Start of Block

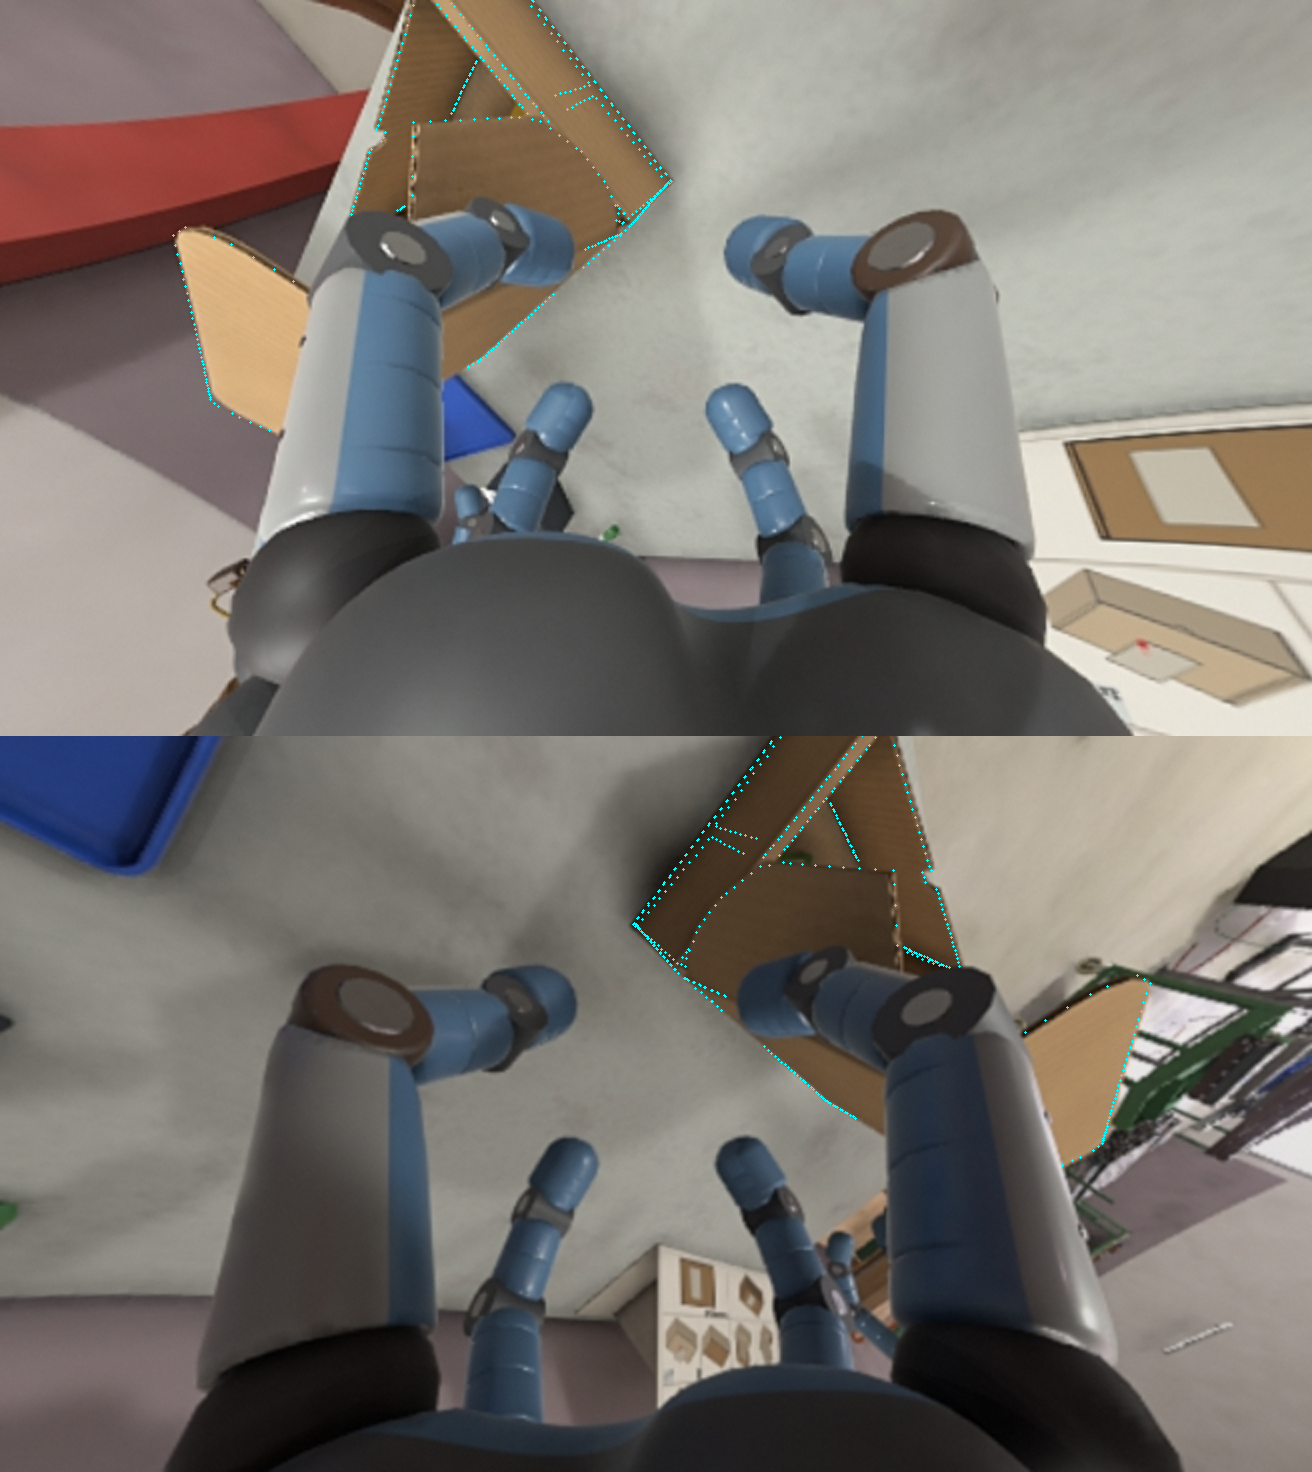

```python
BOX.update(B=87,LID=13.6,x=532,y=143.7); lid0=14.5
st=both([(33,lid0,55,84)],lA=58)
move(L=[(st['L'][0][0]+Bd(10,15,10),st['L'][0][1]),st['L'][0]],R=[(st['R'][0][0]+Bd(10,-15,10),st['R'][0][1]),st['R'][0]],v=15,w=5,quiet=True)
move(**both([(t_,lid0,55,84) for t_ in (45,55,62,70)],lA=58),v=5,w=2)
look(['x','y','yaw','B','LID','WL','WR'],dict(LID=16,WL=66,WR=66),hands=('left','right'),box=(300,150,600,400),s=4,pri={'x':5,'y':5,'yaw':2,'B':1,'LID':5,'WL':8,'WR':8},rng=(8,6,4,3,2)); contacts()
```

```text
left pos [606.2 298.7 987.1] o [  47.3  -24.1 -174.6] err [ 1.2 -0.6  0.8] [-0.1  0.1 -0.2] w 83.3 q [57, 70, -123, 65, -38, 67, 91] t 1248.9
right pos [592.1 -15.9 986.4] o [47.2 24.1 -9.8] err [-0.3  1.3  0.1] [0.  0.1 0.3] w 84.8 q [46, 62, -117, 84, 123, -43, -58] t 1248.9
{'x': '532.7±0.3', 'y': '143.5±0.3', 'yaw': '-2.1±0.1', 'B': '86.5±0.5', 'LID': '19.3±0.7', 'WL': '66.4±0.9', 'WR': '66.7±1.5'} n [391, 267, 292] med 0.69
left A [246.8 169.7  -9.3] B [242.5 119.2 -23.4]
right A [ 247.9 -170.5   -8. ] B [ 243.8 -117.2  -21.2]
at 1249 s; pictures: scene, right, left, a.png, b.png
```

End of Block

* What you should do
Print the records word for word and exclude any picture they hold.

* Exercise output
```python
BOX.update(B=87,LID=13.6,x=532,y=143.7); lid0=14.5
st=both([(33,lid0,55,84)],lA=58)
move(L=[(st['L'][0][0]+Bd(10,15,10),st['L'][0][1]),st['L'][0]],R=[(st['R'][0][0]+Bd(10,-15,10),st['R'][0][1]),st['R'][0]],v=15,w=5,quiet=True)
move(**both([(t_,lid0,55,84) for t_ in (45,55,62,70)],lA=58),v=5,w=2)
look(['x','y','yaw','B','LID','WL','WR'],dict(LID=16,WL=66,WR=66),hands=('left','right'),box=(300,150,600,400),s=4,pri={'x':5,'y':5,'yaw':2,'B':1,'LID':5,'WL':8,'WR':8},rng=(8,6,4,3,2)); contacts()
```

```text
left pos [606.2 298.7 987.1] o [  47.3  -24.1 -174.6] err [ 1.2 -0.6  0.8] [-0.1  0.1 -0.2] w 83.3 q [57, 70, -123, 65, -38, 67, 91] t 1248.9
right pos [592.1 -15.9 986.4] o [47.2 24.1 -9.8] err [-0.3  1.3  0.1] [0.  0.1 0.3] w 84.8 q [46, 62, -117, 84, 123, -43, -58] t 1248.9
{'x': '532.7±0.3', 'y': '143.5±0.3', 'yaw': '-2.1±0.1', 'B': '86.5±0.5', 'LID': '19.3±0.7', 'WL': '66.4±0.9', 'WR': '66.7±1.5'} n [391, 267, 292] med 0.69
left A [246.8 169.7  -9.3] B [242.5 119.2 -23.4]
right A [ 247.9 -170.5   -8. ] B [ 243.8 -117.2  -21.2]
at 1249 s; pictures: scene, right, left, a.png, b.png
```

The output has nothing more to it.